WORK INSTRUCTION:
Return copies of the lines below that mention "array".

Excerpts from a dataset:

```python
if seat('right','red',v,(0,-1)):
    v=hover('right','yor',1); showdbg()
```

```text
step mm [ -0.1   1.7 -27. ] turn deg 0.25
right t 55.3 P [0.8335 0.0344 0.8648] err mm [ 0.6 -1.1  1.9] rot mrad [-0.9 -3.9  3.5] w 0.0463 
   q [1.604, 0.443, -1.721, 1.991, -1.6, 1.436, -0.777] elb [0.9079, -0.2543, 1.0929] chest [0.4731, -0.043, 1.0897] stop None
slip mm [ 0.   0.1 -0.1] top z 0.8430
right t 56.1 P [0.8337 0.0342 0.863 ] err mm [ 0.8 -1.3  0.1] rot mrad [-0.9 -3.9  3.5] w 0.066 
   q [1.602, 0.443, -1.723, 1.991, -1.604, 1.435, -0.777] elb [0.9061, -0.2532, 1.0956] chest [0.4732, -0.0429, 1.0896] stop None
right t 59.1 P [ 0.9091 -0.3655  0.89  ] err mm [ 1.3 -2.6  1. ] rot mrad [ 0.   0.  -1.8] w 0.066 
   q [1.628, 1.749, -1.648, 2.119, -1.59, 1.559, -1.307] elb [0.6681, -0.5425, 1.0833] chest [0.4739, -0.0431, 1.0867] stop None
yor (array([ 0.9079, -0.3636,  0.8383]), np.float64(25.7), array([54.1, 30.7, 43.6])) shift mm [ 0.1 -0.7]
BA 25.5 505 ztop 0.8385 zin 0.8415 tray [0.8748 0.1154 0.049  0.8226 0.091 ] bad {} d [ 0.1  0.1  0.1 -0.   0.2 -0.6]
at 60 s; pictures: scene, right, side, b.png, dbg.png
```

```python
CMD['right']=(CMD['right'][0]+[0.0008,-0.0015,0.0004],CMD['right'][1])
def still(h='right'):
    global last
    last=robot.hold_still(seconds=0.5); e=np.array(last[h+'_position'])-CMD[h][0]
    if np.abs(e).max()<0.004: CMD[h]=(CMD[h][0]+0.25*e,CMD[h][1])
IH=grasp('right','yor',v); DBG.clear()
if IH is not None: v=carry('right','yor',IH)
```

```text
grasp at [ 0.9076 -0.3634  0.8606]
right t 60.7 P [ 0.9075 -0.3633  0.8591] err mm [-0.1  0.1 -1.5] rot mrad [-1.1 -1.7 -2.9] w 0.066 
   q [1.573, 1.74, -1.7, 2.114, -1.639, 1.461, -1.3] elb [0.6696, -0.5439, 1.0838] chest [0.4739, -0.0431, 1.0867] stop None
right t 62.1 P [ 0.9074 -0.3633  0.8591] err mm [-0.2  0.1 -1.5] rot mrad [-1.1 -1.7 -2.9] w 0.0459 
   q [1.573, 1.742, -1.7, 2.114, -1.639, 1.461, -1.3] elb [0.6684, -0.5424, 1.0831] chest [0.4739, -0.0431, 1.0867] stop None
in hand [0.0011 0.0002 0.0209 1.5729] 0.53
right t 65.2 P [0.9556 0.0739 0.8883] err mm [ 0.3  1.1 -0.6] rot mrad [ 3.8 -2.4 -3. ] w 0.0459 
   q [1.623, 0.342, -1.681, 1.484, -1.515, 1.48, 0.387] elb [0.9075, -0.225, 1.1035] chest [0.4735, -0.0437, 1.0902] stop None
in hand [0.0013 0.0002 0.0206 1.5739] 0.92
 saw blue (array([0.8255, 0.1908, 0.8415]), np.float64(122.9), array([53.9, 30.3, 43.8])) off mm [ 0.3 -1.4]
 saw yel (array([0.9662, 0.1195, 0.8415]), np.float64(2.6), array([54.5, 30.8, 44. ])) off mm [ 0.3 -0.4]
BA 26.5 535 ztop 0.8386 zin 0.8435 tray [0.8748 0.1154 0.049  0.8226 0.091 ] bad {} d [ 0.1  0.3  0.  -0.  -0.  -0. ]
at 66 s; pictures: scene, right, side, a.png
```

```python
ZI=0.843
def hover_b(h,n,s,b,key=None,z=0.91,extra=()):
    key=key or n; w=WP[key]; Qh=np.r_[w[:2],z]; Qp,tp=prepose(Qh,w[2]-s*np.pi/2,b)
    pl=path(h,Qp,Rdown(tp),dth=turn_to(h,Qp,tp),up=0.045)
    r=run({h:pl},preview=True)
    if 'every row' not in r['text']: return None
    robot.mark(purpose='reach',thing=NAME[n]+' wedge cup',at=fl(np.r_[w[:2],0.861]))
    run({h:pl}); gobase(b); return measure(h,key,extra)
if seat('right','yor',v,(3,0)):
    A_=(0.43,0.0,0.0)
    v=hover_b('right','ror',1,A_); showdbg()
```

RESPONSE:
yor (array([ 0.9079, -0.3636,  0.8383]), np.float64(25.7), array([54.1, 30.7, 43.6])) shift mm [ 0.1 -0.7]
    last=robot.hold_still(seconds=0.5); e=np.array(last[h+'_position'])-CMD[h][0]
 saw blue (array([0.8255, 0.1908, 0.8415]), np.float64(122.9), array([53.9, 30.3, 43.8])) off mm [ 0.3 -1.4]
 saw yel (array([0.9662, 0.1195, 0.8415]), np.float64(2.6), array([54.5, 30.8, 44. ])) off mm [ 0.3 -0.4]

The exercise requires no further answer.